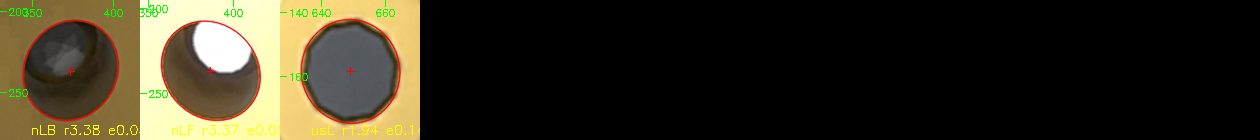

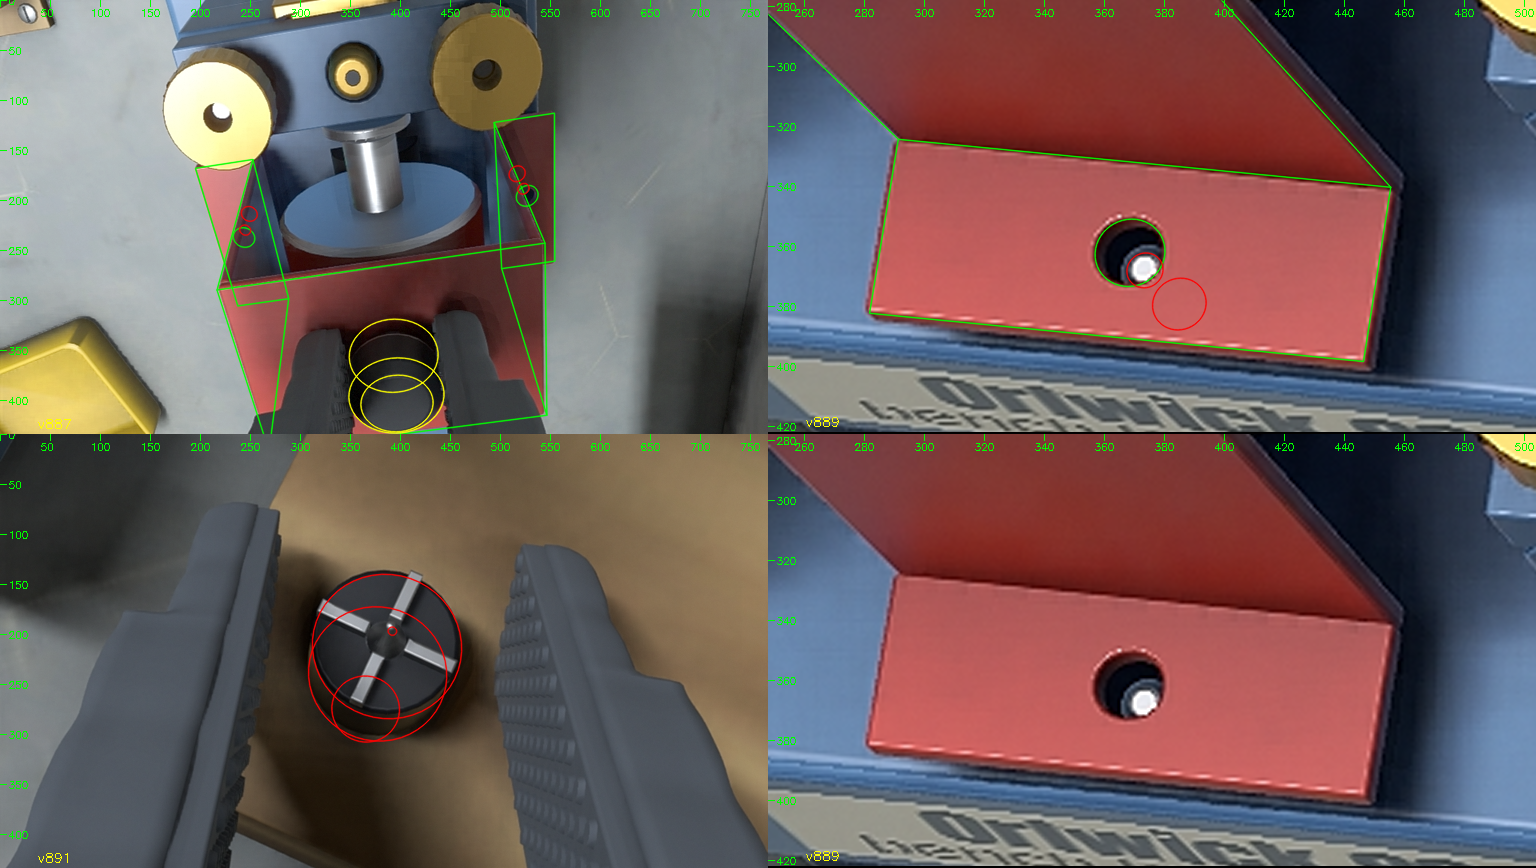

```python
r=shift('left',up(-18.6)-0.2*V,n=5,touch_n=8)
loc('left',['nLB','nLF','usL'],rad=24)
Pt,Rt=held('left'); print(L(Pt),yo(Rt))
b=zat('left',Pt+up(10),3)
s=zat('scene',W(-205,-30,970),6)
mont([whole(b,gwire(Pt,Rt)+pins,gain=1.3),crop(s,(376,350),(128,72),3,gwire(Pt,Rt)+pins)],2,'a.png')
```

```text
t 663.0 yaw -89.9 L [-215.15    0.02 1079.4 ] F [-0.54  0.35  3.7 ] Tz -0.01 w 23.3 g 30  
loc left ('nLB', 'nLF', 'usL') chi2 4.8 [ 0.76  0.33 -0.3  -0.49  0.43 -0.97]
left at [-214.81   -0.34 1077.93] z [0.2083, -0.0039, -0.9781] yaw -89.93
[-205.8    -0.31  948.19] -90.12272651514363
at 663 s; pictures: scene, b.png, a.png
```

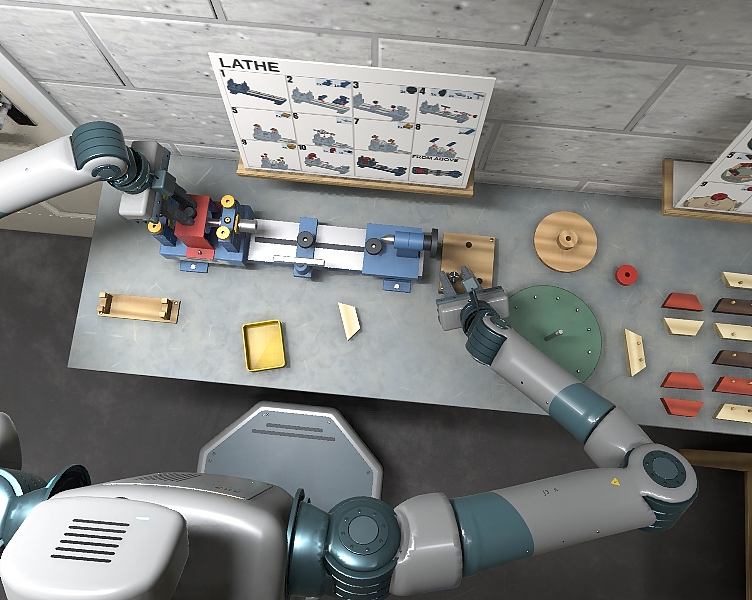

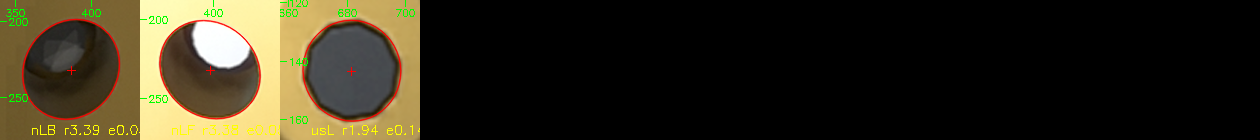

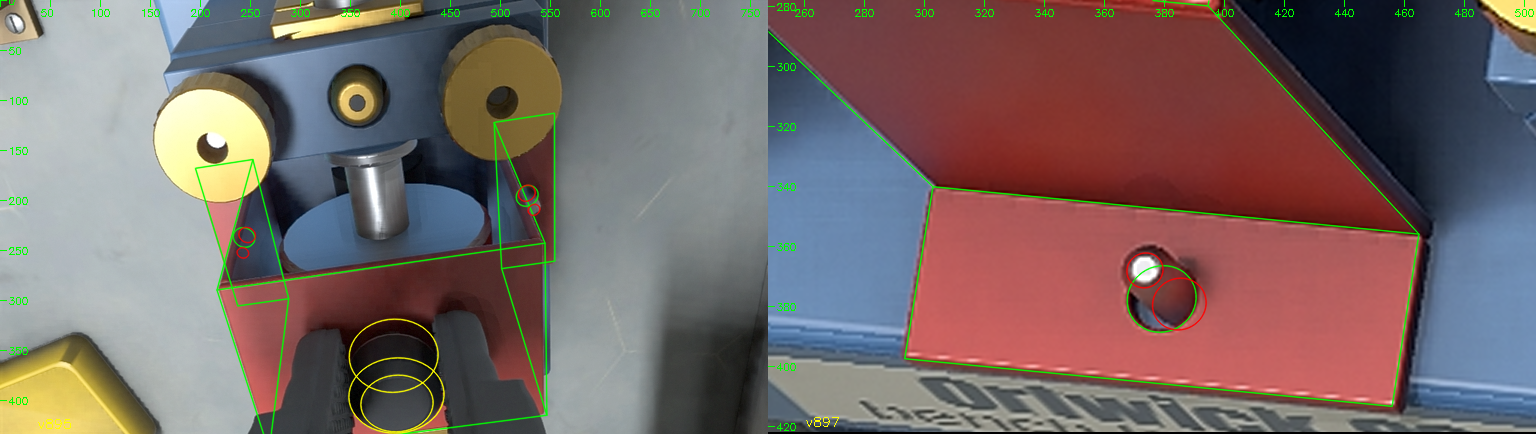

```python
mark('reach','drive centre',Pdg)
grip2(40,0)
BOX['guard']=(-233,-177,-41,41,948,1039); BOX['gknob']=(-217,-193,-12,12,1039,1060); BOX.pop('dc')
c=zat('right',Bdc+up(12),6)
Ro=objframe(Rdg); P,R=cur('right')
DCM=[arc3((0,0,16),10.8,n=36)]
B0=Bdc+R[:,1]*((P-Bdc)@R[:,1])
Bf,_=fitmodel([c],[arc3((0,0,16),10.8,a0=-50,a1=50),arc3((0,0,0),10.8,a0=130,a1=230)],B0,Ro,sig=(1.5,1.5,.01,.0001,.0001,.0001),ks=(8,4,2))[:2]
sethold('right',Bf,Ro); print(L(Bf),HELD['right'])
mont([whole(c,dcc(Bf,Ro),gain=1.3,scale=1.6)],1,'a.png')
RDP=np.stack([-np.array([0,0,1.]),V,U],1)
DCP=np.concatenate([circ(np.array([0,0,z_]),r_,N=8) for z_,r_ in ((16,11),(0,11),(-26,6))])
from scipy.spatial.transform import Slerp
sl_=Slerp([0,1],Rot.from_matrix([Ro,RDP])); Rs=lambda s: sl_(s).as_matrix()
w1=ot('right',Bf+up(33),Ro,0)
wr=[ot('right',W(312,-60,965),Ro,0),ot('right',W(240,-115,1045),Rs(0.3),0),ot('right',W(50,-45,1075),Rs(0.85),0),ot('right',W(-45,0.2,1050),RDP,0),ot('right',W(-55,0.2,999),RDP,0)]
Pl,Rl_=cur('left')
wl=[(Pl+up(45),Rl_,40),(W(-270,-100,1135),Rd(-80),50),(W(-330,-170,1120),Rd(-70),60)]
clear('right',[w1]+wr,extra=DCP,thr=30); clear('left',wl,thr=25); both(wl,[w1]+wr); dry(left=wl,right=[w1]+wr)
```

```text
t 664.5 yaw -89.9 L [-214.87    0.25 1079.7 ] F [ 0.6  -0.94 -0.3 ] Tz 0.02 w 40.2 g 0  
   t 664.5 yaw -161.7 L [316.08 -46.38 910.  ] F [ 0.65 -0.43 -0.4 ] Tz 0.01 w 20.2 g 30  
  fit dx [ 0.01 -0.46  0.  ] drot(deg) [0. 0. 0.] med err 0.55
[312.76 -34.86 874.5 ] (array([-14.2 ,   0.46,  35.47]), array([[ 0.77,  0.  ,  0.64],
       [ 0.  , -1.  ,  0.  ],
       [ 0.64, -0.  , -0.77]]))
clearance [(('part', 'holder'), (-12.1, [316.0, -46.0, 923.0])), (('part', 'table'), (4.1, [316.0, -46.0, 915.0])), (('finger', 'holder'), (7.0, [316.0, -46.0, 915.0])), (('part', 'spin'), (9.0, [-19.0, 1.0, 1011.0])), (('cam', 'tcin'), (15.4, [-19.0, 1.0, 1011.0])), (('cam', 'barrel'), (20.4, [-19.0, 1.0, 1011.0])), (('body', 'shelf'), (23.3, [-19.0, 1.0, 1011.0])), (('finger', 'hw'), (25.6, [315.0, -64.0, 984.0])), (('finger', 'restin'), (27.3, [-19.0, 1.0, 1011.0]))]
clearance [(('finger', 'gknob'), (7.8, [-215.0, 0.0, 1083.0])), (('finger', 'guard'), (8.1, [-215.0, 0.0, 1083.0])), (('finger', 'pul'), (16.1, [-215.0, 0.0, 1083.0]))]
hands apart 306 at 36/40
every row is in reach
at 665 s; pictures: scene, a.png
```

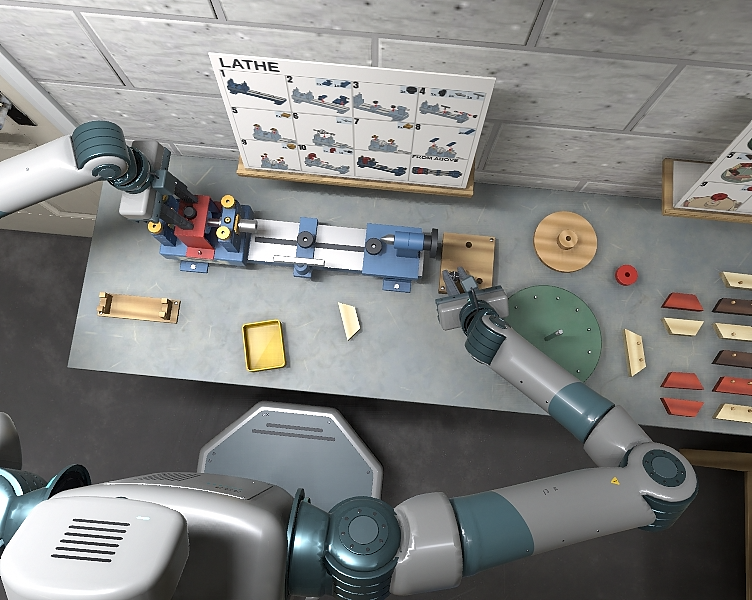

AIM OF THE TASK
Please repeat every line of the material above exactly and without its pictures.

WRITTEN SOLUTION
```python
r=shift('left',up(-18.6)-0.2*V,n=5,touch_n=8)
loc('left',['nLB','nLF','usL'],rad=24)
Pt,Rt=held('left'); print(L(Pt),yo(Rt))
b=zat('left',Pt+up(10),3)
s=zat('scene',W(-205,-30,970),6)
mont([whole(b,gwire(Pt,Rt)+pins,gain=1.3),crop(s,(376,350),(128,72),3,gwire(Pt,Rt)+pins)],2,'a.png')
```

```text
t 663.0 yaw -89.9 L [-215.15    0.02 1079.4 ] F [-0.54  0.35  3.7 ] Tz -0.01 w 23.3 g 30  
loc left ('nLB', 'nLF', 'usL') chi2 4.8 [ 0.76  0.33 -0.3  -0.49  0.43 -0.97]
left at [-214.81   -0.34 1077.93] z [0.2083, -0.0039, -0.9781] yaw -89.93
[-205.8    -0.31  948.19] -90.12272651514363
at 663 s; pictures: scene, b.png, a.png
```




```python
mark('reach','drive centre',Pdg)
grip2(40,0)
BOX['guard']=(-233,-177,-41,41,948,1039); BOX['gknob']=(-217,-193,-12,12,1039,1060); BOX.pop('dc')
c=zat('right',Bdc+up(12),6)
Ro=objframe(Rdg); P,R=cur('right')
DCM=[arc3((0,0,16),10.8,n=36)]
B0=Bdc+R[:,1]*((P-Bdc)@R[:,1])
Bf,_=fitmodel([c],[arc3((0,0,16),10.8,a0=-50,a1=50),arc3((0,0,0),10.8,a0=130,a1=230)],B0,Ro,sig=(1.5,1.5,.01,.0001,.0001,.0001),ks=(8,4,2))[:2]
sethold('right',Bf,Ro); print(L(Bf),HELD['right'])
mont([whole(c,dcc(Bf,Ro),gain=1.3,scale=1.6)],1,'a.png')
RDP=np.stack([-np.array([0,0,1.]),V,U],1)
DCP=np.concatenate([circ(np.array([0,0,z_]),r_,N=8) for z_,r_ in ((16,11),(0,11),(-26,6))])
from scipy.spatial.transform import Slerp
sl_=Slerp([0,1],Rot.from_matrix([Ro,RDP])); Rs=lambda s: sl_(s).as_matrix()
w1=ot('right',Bf+up(33),Ro,0)
wr=[ot('right',W(312,-60,965),Ro,0),ot('right',W(240,-115,1045),Rs(0.3),0),ot('right',W(50,-45,1075),Rs(0.85),0),ot('right',W(-45,0.2,1050),RDP,0),ot('right',W(-55,0.2,999),RDP,0)]
Pl,Rl_=cur('left')
wl=[(Pl+up(45),Rl_,40),(W(-270,-100,1135),Rd(-80),50),(W(-330,-170,1120),Rd(-70),60)]
clear('right',[w1]+wr,extra=DCP,thr=30); clear('left',wl,thr=25); both(wl,[w1]+wr); dry(left=wl,right=[w1]+wr)
```

```text
t 664.5 yaw -89.9 L [-214.87    0.25 1079.7 ] F [ 0.6  -0.94 -0.3 ] Tz 0.02 w 40.2 g 0  
   t 664.5 yaw -161.7 L [316.08 -46.38 910.  ] F [ 0.65 -0.43 -0.4 ] Tz 0.01 w 20.2 g 30  
  fit dx [ 0.01 -0.46  0.  ] drot(deg) [0. 0. 0.] med err 0.55
[312.76 -34.86 874.5 ] (array([-14.2 ,   0.46,  35.47]), array([[ 0.77,  0.  ,  0.64],
       [ 0.  , -1.  ,  0.  ],
       [ 0.64, -0.  , -0.77]]))
clearance [(('part', 'holder'), (-12.1, [316.0, -46.0, 923.0])), (('part', 'table'), (4.1, [316.0, -46.0, 915.0])), (('finger', 'holder'), (7.0, [316.0, -46.0, 915.0])), (('part', 'spin'), (9.0, [-19.0, 1.0, 1011.0])), (('cam', 'tcin'), (15.4, [-19.0, 1.0, 1011.0])), (('cam', 'barrel'), (20.4, [-19.0, 1.0, 1011.0])), (('body', 'shelf'), (23.3, [-19.0, 1.0, 1011.0])), (('finger', 'hw'), (25.6, [315.0, -64.0, 984.0])), (('finger', 'restin'), (27.3, [-19.0, 1.0, 1011.0]))]
clearance [(('finger', 'gknob'), (7.8, [-215.0, 0.0, 1083.0])), (('finger', 'guard'), (8.1, [-215.0, 0.0, 1083.0])), (('finger', 'pul'), (16.1, [-215.0, 0.0, 1083.0]))]
hands apart 306 at 36/40
every row is in reach
at 665 s; pictures: scene, a.png
```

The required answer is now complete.